We evaluated 641 subjects: 239 osteoporotic and 228 non-osteoporotic postmenopausal, 57 premenopausal women and 117 elderly men. Subjects were genotyped for BsmI, FokI and Cdx2 in VDR, K3N in OPG and -290CT, -643CT and -693GC in TNFSF11 gene. Bone mineral density (BMD) and biochemical markers were measured.
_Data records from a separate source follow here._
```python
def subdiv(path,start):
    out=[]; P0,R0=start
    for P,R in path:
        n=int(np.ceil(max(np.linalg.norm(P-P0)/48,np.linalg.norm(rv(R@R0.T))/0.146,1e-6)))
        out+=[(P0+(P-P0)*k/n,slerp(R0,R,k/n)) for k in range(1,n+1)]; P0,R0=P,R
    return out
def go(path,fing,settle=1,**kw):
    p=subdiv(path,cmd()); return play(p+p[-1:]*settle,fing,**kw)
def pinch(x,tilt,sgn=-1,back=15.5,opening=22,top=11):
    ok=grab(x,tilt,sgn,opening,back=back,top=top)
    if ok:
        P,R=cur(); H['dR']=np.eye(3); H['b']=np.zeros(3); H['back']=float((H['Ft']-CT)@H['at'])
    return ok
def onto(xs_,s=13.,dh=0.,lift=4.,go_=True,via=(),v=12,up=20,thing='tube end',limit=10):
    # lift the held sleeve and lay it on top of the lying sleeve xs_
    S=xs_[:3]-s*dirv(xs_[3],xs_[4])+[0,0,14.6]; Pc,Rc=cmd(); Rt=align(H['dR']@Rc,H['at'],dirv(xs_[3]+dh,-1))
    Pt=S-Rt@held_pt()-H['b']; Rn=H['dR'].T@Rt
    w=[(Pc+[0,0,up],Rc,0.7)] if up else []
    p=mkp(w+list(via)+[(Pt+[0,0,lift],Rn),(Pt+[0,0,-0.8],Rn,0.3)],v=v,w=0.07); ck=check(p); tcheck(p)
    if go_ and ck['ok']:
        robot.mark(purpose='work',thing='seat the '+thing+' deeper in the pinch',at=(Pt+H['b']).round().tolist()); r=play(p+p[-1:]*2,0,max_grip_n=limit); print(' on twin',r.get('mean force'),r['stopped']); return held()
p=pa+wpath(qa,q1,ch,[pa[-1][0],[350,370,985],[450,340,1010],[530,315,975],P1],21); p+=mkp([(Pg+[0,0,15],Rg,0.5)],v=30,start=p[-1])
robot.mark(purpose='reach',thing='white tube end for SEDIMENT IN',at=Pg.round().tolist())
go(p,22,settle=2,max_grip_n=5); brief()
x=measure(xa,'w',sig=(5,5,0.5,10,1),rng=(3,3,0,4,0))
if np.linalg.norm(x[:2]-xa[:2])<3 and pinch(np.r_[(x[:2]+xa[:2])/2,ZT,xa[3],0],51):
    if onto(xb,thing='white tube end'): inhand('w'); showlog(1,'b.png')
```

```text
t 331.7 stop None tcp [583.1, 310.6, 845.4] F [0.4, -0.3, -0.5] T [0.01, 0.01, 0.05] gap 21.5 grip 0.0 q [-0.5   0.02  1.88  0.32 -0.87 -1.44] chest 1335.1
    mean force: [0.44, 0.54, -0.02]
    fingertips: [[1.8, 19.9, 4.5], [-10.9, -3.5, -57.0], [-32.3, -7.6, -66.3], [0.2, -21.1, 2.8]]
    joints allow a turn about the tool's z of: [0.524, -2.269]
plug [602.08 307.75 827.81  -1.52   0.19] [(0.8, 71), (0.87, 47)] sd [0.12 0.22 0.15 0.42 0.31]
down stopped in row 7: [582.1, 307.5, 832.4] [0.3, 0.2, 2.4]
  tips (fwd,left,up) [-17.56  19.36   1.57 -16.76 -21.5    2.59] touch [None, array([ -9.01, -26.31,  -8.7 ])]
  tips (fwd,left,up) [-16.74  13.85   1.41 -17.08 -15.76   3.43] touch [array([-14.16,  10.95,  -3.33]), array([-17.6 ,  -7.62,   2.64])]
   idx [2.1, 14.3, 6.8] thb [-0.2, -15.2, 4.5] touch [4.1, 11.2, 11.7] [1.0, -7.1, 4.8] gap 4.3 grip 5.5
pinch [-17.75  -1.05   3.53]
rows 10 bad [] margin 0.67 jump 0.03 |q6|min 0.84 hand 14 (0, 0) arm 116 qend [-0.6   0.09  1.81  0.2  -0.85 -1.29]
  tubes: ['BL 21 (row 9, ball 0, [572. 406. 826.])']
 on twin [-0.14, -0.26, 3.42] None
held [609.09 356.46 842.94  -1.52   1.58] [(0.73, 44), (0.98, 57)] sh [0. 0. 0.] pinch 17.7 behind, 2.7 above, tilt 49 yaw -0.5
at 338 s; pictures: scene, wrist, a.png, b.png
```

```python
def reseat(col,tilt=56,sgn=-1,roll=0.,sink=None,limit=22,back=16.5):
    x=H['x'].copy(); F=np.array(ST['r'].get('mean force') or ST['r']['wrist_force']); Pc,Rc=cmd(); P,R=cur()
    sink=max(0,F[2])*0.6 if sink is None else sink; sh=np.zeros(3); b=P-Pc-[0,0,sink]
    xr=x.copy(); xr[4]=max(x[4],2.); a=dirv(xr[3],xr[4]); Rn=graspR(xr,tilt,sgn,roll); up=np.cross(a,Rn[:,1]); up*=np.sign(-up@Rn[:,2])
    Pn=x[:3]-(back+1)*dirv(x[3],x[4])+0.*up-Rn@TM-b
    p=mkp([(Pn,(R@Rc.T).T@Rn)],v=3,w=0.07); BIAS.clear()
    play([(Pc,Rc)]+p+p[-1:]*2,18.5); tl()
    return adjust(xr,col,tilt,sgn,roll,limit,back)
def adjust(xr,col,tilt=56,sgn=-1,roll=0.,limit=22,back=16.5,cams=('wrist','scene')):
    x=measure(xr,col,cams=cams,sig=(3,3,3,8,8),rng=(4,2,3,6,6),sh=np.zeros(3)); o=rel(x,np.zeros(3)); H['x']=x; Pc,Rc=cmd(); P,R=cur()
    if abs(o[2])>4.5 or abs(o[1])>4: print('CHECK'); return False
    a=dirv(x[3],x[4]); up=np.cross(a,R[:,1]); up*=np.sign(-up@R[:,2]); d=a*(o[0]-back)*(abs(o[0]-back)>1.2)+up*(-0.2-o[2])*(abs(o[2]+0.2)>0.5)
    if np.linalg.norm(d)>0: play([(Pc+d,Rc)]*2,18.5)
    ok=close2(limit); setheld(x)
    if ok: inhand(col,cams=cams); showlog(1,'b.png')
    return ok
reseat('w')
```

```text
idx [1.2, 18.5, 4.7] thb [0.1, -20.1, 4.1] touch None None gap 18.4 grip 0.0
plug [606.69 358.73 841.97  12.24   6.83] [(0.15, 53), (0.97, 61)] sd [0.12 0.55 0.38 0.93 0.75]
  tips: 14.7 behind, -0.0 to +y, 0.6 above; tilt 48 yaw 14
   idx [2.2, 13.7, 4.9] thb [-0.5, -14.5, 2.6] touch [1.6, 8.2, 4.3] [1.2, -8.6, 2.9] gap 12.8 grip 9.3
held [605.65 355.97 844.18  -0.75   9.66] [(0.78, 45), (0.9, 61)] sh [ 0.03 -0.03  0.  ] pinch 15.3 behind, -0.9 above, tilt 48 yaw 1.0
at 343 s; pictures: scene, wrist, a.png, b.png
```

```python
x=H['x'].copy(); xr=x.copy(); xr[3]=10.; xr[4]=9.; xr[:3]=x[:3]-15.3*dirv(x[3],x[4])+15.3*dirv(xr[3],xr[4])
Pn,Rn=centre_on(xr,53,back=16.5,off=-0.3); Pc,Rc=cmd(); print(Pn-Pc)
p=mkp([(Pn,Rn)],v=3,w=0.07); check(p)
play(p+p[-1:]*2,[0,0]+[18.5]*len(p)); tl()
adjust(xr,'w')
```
In osteoporotic women, femoral neck BMD (BMD-fn) showed associations with BsmI(VDR) and Cdx2(VDR) (p=0.015 and 0.047, respectively), and lumbar spine BMD (BMD-ls) with K3N(OPG) and 290CT(TNFSF11) (p=0.021 and 0.017). No association with BMD was found in non-osteoporotic women. In premenopausal women, the Cdx2(VDR) polymorphism was associated with BMD-fn and total hip BMD (p=0.011 and 0.011). In elderly men, FokI(VDR) was associated with BMD-fn and BMD-ls (p=0.040 and 0.036). Interestingly, the 290CT(TNFSF11)-K3N(OPG) combination was associated with BMD-th (p=0.041) in osteoporotic women. In non-osteoporotic women, the combination K3N(OPG)-Cdx2(VDR) was associated with BMD-ls, BMD-th and BMD-fn (p=0.032, 0.049 and 0.022), and the combination 290CT(TNFSF11)-K3N(OPG) with BMD-fn (p=0.029).

For the first time, the presence of gene-gene interactions between VDR, OPG and TNFSF11 genes was studied. Our results strongly suggest further confirmation of their combined influence in larger cohorts.